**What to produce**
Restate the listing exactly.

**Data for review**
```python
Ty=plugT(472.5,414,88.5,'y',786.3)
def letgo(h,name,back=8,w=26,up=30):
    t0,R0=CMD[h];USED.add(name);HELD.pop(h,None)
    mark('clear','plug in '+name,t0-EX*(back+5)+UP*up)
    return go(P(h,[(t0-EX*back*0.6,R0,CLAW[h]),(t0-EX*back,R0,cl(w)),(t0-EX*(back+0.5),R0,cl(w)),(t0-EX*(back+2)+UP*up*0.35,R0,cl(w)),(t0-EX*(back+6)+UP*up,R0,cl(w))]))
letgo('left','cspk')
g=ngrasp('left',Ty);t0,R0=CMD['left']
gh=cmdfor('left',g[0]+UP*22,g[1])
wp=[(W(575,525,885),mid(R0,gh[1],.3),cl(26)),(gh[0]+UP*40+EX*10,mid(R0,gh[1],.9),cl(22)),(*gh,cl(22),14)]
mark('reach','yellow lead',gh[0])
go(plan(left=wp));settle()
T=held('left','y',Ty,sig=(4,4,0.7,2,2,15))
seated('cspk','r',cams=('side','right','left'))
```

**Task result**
```python
Ty=plugT(472.5,414,88.5,'y',786.3)
def letgo(h,name,back=8,w=26,up=30):
    t0,R0=CMD[h];USED.add(name);HELD.pop(h,None)
    mark('clear','plug in '+name,t0-EX*(back+5)+UP*up)
    return go(P(h,[(t0-EX*back*0.6,R0,CLAW[h]),(t0-EX*back,R0,cl(w)),(t0-EX*(back+0.5),R0,cl(w)),(t0-EX*(back+2)+UP*up*0.35,R0,cl(w)),(t0-EX*(back+6)+UP*up,R0,cl(w))]))
letgo('left','cspk')
g=ngrasp('left',Ty);t0,R0=CMD['left']
gh=cmdfor('left',g[0]+UP*22,g[1])
wp=[(W(575,525,885),mid(R0,gh[1],.3),cl(26)),(gh[0]+UP*40+EX*10,mid(R0,gh[1],.9),cl(22)),(*gh,cl(22),14)]
mark('reach','yellow lead',gh[0])
go(plan(left=wp));settle()
T=held('left','y',Ty,sig=(4,4,0.7,2,2,15))
seated('cspk','r',cams=('side','right','left'))
```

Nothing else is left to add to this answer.